Nun kann man froh sein, dass die DFB-Spitze den Vertrag mit dem Bundestrainer schon vor Monaten bis 2016 verlängert hat.

Damit es keine unnötige Nebenkriegsschauplätze gibt wie bei der WM 2010, als es permanent um Löws unklare Zukunft ging.

DFB-Präsident Wolfgang Niersbach hat das wesentlich besser gemacht als sein Vorgänger Theo Zwanziger vor dem Turnier in Südafrika.

Auch sonst kommt Niersbachs Amtsführung bei großen Teilen von Fans, Funktionären und Fußballern gut an.

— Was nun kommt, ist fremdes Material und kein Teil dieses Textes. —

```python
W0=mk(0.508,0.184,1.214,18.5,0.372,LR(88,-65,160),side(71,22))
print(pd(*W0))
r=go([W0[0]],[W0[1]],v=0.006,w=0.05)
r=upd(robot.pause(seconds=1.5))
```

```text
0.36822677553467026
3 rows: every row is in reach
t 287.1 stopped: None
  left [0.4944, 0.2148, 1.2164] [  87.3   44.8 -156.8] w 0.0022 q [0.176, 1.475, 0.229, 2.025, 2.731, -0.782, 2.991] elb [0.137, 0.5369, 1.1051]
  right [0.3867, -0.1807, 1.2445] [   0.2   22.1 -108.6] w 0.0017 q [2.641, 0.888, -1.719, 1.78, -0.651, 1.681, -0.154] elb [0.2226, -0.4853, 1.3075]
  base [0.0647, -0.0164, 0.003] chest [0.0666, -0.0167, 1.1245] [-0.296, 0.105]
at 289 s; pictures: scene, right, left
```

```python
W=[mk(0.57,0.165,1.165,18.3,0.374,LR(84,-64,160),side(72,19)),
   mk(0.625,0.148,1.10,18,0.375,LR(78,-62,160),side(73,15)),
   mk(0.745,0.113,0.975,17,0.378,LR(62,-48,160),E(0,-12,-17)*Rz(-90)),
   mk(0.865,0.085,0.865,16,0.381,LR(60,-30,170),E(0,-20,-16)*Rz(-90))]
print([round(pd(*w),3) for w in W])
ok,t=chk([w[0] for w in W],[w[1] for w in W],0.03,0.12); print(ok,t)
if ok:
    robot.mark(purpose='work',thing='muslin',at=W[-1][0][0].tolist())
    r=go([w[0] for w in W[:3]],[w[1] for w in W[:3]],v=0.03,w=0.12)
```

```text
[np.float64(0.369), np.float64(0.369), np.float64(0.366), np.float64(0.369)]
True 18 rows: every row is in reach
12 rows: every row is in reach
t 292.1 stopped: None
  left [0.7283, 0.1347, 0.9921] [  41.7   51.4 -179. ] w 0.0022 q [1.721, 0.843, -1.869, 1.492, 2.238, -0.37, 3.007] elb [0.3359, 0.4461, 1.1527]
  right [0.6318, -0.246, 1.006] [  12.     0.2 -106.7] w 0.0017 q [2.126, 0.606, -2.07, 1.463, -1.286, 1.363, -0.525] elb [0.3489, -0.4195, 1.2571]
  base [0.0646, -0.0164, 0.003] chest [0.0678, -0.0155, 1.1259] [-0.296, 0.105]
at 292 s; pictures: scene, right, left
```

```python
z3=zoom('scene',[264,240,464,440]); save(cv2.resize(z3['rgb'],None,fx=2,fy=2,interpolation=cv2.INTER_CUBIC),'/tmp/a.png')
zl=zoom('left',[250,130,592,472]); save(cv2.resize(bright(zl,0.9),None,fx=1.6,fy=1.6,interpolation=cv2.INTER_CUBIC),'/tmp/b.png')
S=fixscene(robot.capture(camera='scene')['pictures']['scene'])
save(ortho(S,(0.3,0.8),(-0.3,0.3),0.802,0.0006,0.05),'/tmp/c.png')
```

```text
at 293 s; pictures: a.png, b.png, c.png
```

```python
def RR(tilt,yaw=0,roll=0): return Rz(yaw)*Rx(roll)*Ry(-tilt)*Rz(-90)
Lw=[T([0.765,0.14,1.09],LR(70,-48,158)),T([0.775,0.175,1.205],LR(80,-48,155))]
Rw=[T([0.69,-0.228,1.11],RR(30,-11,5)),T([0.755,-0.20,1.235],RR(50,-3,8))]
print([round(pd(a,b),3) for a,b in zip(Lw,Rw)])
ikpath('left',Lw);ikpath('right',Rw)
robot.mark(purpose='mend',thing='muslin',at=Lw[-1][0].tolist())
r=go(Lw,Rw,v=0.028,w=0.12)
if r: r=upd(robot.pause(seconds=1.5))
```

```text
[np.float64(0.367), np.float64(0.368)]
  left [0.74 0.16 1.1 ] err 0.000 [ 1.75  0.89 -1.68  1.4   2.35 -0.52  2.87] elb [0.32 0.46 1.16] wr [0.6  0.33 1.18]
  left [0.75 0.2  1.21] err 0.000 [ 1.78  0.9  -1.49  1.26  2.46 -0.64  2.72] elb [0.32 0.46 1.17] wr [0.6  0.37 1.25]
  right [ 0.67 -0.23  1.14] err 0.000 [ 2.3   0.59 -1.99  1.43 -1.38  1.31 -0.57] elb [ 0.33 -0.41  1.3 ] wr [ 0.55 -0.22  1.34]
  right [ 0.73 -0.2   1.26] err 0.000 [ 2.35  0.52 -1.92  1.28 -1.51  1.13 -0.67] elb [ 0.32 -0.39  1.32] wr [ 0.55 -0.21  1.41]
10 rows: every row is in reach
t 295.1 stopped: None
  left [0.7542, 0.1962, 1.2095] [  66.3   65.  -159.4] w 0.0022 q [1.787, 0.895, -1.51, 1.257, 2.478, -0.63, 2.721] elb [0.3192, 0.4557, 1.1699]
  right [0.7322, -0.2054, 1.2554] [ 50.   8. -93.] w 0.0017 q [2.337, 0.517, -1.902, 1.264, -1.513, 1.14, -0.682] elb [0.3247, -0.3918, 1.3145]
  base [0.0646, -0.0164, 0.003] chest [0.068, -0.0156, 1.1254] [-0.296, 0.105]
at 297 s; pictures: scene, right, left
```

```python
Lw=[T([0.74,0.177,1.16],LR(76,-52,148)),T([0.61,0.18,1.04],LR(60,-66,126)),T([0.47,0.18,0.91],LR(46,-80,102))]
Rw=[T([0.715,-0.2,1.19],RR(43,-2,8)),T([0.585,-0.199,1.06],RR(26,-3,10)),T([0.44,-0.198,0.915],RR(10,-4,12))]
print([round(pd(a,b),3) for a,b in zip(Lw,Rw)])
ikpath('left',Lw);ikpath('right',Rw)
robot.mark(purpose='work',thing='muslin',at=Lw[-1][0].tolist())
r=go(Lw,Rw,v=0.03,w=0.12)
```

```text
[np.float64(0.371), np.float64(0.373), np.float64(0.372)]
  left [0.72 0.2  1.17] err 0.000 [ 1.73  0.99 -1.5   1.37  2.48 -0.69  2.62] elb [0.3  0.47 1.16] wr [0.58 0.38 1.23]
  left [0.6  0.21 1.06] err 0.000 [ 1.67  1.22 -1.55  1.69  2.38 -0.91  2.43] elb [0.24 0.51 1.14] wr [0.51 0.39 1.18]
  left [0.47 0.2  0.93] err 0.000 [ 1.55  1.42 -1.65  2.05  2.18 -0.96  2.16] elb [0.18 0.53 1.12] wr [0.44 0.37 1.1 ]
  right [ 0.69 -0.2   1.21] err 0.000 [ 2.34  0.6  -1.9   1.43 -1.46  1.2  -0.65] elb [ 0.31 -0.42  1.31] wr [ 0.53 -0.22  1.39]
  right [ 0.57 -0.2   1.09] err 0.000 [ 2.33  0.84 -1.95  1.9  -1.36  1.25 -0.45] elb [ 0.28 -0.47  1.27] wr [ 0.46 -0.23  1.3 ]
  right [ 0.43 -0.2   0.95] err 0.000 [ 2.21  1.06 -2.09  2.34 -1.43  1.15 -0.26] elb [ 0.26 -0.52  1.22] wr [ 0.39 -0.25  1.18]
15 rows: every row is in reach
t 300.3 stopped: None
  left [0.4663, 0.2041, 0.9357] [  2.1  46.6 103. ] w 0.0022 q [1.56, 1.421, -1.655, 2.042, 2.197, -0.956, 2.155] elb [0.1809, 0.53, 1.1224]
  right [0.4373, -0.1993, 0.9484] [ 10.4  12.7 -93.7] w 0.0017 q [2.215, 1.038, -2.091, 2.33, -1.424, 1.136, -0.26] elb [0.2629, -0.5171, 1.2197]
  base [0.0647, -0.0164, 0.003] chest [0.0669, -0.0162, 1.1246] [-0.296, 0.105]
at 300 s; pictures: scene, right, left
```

Vielleicht ist das ein Grund für die völlig unnötigen Attacken von Zwanziger zur Unzeit - übrigens nicht zum ersten Mal.

Der Ex-Verbandsboss hat mit seinem Kleinkrieg gegen Niersbach kurz vor dem ersten WM-Spiel die Unruhe rund um die deutsche Mannschaft billigend in Kauf genommen.

Glücklicherweise haben sich Jogis Jungs davon nicht beeinflussen lassen - fahrlässig war es gleichwohl.

Zwanziger sollte seine offensichtlichen Probleme mit dem Nachfolger lieber auf direktem Weg klären. Stattdessen verweigert er seit seinem Rücktritt jegliche Zusammenarbeit.

Dabei hätte er seine Bedenken auf dem letzten DFB-Bundestag im Oktober offen vorbringen können - doch Zwanziger blieb zu Hause, und der bei Amateuren und Profis unumstrittene Niersbach wurde einstimmig als Präsident wiedergewählt.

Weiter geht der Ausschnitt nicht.